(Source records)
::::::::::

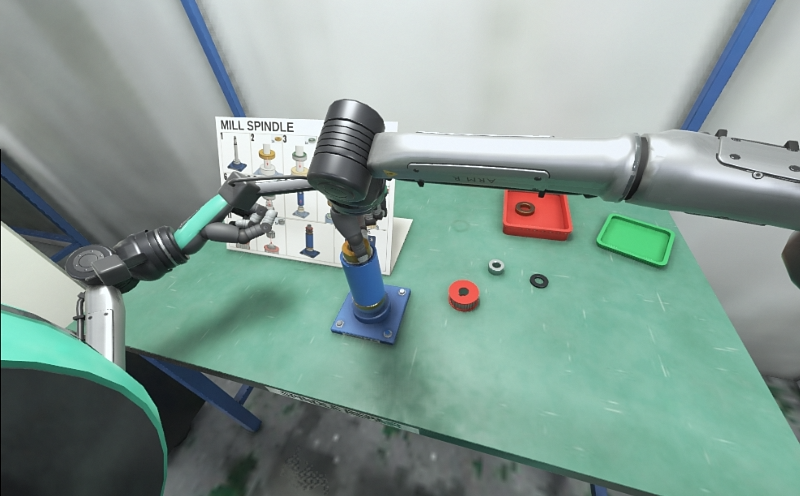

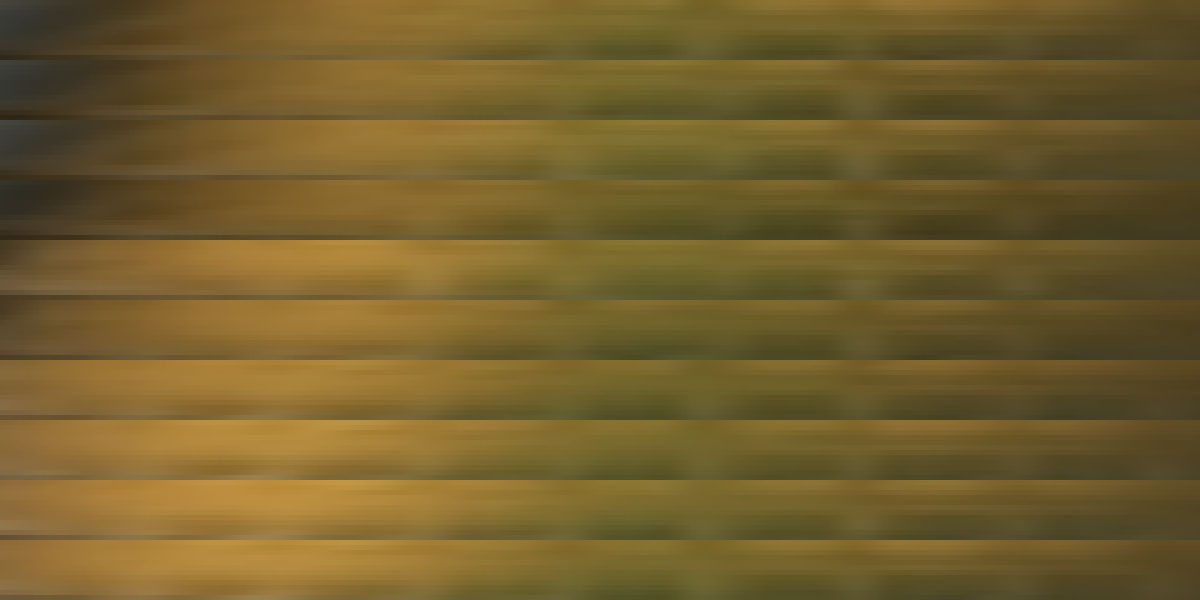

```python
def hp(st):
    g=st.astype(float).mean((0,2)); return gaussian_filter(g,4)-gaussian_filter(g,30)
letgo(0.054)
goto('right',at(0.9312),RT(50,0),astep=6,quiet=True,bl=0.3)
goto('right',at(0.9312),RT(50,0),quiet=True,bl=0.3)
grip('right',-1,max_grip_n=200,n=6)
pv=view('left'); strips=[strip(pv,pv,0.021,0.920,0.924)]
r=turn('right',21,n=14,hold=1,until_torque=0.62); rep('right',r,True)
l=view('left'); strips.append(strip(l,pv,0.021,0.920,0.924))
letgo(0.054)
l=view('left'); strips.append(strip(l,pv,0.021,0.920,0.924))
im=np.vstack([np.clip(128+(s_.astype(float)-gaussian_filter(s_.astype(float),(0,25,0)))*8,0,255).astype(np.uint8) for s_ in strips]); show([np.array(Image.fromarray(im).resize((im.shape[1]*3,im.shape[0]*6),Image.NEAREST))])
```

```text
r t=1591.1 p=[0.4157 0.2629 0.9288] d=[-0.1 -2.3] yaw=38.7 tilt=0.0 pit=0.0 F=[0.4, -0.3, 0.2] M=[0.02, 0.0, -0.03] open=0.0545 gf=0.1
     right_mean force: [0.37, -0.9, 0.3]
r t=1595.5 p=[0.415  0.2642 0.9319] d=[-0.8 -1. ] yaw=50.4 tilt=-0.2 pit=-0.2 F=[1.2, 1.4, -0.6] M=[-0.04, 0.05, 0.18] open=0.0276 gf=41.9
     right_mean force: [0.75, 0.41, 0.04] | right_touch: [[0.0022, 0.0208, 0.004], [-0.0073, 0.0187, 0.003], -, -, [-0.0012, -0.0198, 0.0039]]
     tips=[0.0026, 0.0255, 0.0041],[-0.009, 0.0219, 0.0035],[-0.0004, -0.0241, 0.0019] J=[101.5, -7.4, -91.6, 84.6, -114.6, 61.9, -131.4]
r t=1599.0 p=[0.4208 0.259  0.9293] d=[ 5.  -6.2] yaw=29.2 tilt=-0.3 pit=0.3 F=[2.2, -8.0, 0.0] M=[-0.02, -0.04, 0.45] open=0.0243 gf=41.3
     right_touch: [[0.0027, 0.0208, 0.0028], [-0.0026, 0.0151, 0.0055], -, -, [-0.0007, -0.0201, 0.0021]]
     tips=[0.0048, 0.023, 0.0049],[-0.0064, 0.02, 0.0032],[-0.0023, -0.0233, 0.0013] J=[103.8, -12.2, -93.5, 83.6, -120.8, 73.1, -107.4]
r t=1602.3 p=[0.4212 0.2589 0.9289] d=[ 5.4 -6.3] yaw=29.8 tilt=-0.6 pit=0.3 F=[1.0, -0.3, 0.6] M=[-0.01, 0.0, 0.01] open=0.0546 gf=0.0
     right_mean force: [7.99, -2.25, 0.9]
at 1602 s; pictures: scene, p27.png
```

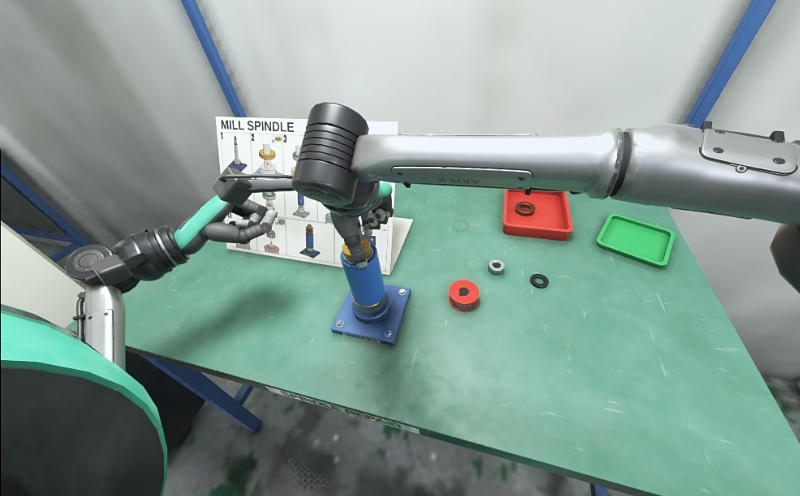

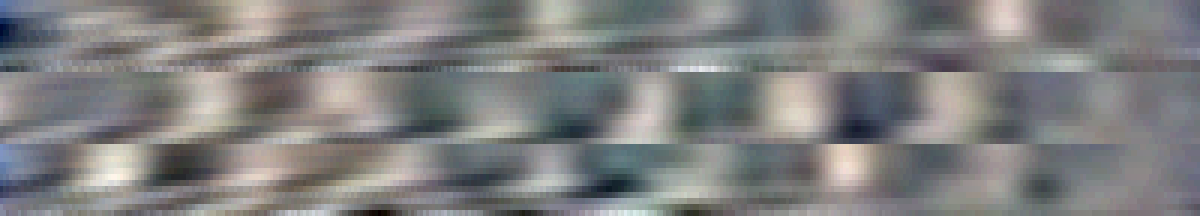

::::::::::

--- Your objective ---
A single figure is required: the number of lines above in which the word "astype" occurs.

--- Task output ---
2